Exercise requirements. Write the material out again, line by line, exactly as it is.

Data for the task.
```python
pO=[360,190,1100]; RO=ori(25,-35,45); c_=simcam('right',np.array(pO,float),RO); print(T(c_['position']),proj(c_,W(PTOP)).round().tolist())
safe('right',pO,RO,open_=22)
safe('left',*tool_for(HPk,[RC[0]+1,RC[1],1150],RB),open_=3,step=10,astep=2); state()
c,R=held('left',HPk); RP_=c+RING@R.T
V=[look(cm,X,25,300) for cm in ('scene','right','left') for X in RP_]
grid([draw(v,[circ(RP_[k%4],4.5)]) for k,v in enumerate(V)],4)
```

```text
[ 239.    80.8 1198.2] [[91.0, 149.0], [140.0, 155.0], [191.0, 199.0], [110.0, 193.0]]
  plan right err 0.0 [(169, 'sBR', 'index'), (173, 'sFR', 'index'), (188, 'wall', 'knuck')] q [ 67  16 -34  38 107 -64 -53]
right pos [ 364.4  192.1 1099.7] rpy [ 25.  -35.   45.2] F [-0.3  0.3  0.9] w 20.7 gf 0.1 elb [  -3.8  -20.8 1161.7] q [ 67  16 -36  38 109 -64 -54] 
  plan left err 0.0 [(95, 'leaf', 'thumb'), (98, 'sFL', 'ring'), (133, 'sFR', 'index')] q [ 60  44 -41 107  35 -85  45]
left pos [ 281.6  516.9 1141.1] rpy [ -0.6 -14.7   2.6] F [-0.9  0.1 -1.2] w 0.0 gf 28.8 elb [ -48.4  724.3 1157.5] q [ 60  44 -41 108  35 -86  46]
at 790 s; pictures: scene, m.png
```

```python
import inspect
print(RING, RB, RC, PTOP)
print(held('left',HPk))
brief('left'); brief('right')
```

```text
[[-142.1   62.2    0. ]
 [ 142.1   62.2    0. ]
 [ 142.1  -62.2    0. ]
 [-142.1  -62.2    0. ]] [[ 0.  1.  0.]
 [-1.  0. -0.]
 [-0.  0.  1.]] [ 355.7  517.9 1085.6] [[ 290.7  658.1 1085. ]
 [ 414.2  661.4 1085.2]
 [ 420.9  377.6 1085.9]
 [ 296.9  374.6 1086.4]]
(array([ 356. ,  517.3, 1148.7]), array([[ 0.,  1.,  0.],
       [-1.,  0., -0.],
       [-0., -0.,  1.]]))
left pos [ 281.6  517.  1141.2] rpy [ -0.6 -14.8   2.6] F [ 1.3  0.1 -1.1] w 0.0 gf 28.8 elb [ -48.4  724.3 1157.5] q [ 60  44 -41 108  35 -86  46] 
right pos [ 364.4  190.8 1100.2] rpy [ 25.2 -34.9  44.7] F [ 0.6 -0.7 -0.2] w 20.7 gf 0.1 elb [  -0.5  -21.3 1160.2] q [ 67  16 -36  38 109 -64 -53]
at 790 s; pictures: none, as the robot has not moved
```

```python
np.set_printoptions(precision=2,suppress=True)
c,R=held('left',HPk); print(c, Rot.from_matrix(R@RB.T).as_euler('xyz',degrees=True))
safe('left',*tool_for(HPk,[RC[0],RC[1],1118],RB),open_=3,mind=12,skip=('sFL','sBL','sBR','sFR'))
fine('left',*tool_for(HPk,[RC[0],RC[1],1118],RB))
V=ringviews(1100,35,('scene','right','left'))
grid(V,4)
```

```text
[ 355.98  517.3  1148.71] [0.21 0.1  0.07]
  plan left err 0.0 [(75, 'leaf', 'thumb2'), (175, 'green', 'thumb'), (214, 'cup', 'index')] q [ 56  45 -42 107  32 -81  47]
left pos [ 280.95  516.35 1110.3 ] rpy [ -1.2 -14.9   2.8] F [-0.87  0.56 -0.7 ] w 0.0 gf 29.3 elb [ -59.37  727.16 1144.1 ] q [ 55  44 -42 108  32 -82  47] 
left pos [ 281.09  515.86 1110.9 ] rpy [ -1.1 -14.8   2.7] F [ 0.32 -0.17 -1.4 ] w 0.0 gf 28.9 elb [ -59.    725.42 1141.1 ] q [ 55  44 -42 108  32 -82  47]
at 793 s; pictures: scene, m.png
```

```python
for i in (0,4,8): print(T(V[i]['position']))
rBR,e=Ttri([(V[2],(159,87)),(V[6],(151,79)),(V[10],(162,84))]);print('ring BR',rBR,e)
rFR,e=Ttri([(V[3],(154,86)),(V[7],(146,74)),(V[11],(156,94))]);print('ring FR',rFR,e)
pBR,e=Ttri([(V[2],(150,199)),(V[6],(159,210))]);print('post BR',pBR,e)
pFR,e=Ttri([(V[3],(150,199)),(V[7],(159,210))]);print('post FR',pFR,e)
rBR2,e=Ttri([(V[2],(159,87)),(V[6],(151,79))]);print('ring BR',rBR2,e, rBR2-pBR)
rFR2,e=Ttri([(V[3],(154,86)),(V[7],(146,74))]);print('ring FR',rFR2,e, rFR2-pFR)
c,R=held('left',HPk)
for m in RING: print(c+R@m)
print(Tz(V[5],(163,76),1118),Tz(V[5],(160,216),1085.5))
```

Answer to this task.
```python
pO=[360,190,1100]; RO=ori(25,-35,45); c_=simcam('right',np.array(pO,float),RO); print(T(c_['position']),proj(c_,W(PTOP)).round().tolist())
safe('right',pO,RO,open_=22)
safe('left',*tool_for(HPk,[RC[0]+1,RC[1],1150],RB),open_=3,step=10,astep=2); state()
c,R=held('left',HPk); RP_=c+RING@R.T
V=[look(cm,X,25,300) for cm in ('scene','right','left') for X in RP_]
grid([draw(v,[circ(RP_[k%4],4.5)]) for k,v in enumerate(V)],4)
```

```text
[ 239.    80.8 1198.2] [[91.0, 149.0], [140.0, 155.0], [191.0, 199.0], [110.0, 193.0]]
  plan right err 0.0 [(169, 'sBR', 'index'), (173, 'sFR', 'index'), (188, 'wall', 'knuck')] q [ 67  16 -34  38 107 -64 -53]
right pos [ 364.4  192.1 1099.7] rpy [ 25.  -35.   45.2] F [-0.3  0.3  0.9] w 20.7 gf 0.1 elb [  -3.8  -20.8 1161.7] q [ 67  16 -36  38 109 -64 -54] 
  plan left err 0.0 [(95, 'leaf', 'thumb'), (98, 'sFL', 'ring'), (133, 'sFR', 'index')] q [ 60  44 -41 107  35 -85  45]
left pos [ 281.6  516.9 1141.1] rpy [ -0.6 -14.7   2.6] F [-0.9  0.1 -1.2] w 0.0 gf 28.8 elb [ -48.4  724.3 1157.5] q [ 60  44 -41 108  35 -86  46]
at 790 s; pictures: scene, m.png
```

```python
import inspect
print(RING, RB, RC, PTOP)
print(held('left',HPk))
brief('left'); brief('right')
```

```text
[[-142.1   62.2    0. ]
 [ 142.1   62.2    0. ]
 [ 142.1  -62.2    0. ]
 [-142.1  -62.2    0. ]] [[ 0.  1.  0.]
 [-1.  0. -0.]
 [-0.  0.  1.]] [ 355.7  517.9 1085.6] [[ 290.7  658.1 1085. ]
 [ 414.2  661.4 1085.2]
 [ 420.9  377.6 1085.9]
 [ 296.9  374.6 1086.4]]
(array([ 356. ,  517.3, 1148.7]), array([[ 0.,  1.,  0.],
       [-1.,  0., -0.],
       [-0., -0.,  1.]]))
left pos [ 281.6  517.  1141.2] rpy [ -0.6 -14.8   2.6] F [ 1.3  0.1 -1.1] w 0.0 gf 28.8 elb [ -48.4  724.3 1157.5] q [ 60  44 -41 108  35 -86  46] 
right pos [ 364.4  190.8 1100.2] rpy [ 25.2 -34.9  44.7] F [ 0.6 -0.7 -0.2] w 20.7 gf 0.1 elb [  -0.5  -21.3 1160.2] q [ 67  16 -36  38 109 -64 -53]
at 790 s; pictures: none, as the robot has not moved
```

```python
np.set_printoptions(precision=2,suppress=True)
c,R=held('left',HPk); print(c, Rot.from_matrix(R@RB.T).as_euler('xyz',degrees=True))
safe('left',*tool_for(HPk,[RC[0],RC[1],1118],RB),open_=3,mind=12,skip=('sFL','sBL','sBR','sFR'))
fine('left',*tool_for(HPk,[RC[0],RC[1],1118],RB))
V=ringviews(1100,35,('scene','right','left'))
grid(V,4)
```

```text
[ 355.98  517.3  1148.71] [0.21 0.1  0.07]
  plan left err 0.0 [(75, 'leaf', 'thumb2'), (175, 'green', 'thumb'), (214, 'cup', 'index')] q [ 56  45 -42 107  32 -81  47]
left pos [ 280.95  516.35 1110.3 ] rpy [ -1.2 -14.9   2.8] F [-0.87  0.56 -0.7 ] w 0.0 gf 29.3 elb [ -59.37  727.16 1144.1 ] q [ 55  44 -42 108  32 -82  47] 
left pos [ 281.09  515.86 1110.9 ] rpy [ -1.1 -14.8   2.7] F [ 0.32 -0.17 -1.4 ] w 0.0 gf 28.9 elb [ -59.    725.42 1141.1 ] q [ 55  44 -42 108  32 -82  47]
at 793 s; pictures: scene, m.png
```

```python
for i in (0,4,8): print(T(V[i]['position']))
rBR,e=Ttri([(V[2],(159,87)),(V[6],(151,79)),(V[10],(162,84))]);print('ring BR',rBR,e)
rFR,e=Ttri([(V[3],(154,86)),(V[7],(146,74)),(V[11],(156,94))]);print('ring FR',rFR,e)
pBR,e=Ttri([(V[2],(150,199)),(V[6],(159,210))]);print('post BR',pBR,e)
pFR,e=Ttri([(V[3],(150,199)),(V[7],(159,210))]);print('post FR',pFR,e)
rBR2,e=Ttri([(V[2],(159,87)),(V[6],(151,79))]);print('ring BR',rBR2,e, rBR2-pBR)
rFR2,e=Ttri([(V[3],(154,86)),(V[7],(146,74))]);print('ring FR',rFR2,e, rFR2-pFR)
c,R=held('left',HPk)
for m in RING: print(c+R@m)
print(Tz(V[5],(163,76),1118),Tz(V[5],(160,216),1085.5))
```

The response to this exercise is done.